Negli ultimi anni, queste posizioni hanno trovato una crescente rappresentanza politica attraverso alcune formazioni di estrema destra nazionalista presenti nella Knesset. Tra queste vi sono il Partito sionista religioso guidato da Bezalel Smotrich, ministro delle Finanze, e il partito Otzma Yehudit di Itamar Ben-Gvir, ministro della Sicurezza nazionale, entrambi componenti della coalizione di governo guidata da Benjamin Netanyahu.
Proprio Ben-Gvir, in un’intervista del 2023, aveva sostenuto che gli sputi contro i cristiani non dovessero essere considerati un reato, definendoli parte di un’ “antica tradizione ebraica“, che non dovrebbe essere riconosciuta come un crimine.
Inoltre le Chiese locali denunciano una crescente difficoltà nel far arrivare la propria voce nel dibattito internazionale.
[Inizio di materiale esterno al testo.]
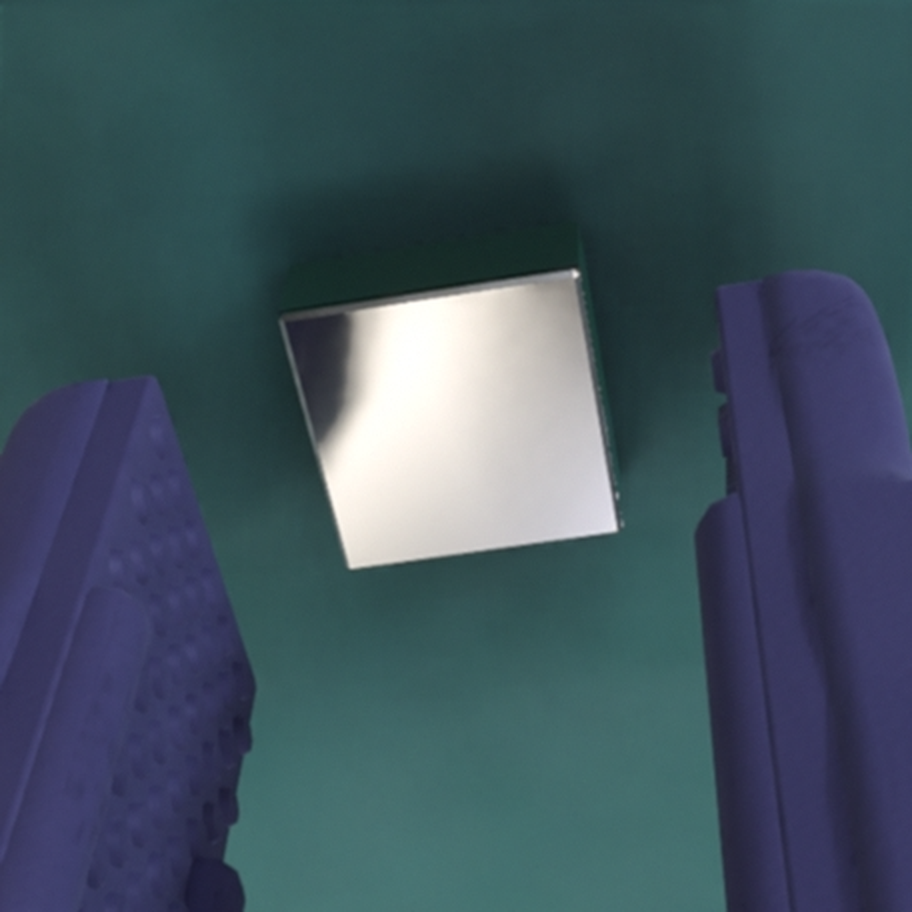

Gli appelli dei patriarchi e dei responsabili delle comunità di Gerusalemme trovano raramente spazio sui giornali e sulle televisioni internazionali. “Il cardinale Pizzaballa stila di continuo comunicati stampa, ma i media non li riprendono quasi mai” osserva sconsolato padre Giulio Albanese, missionario comboniano ed editorialista dell’Osservatore Romano.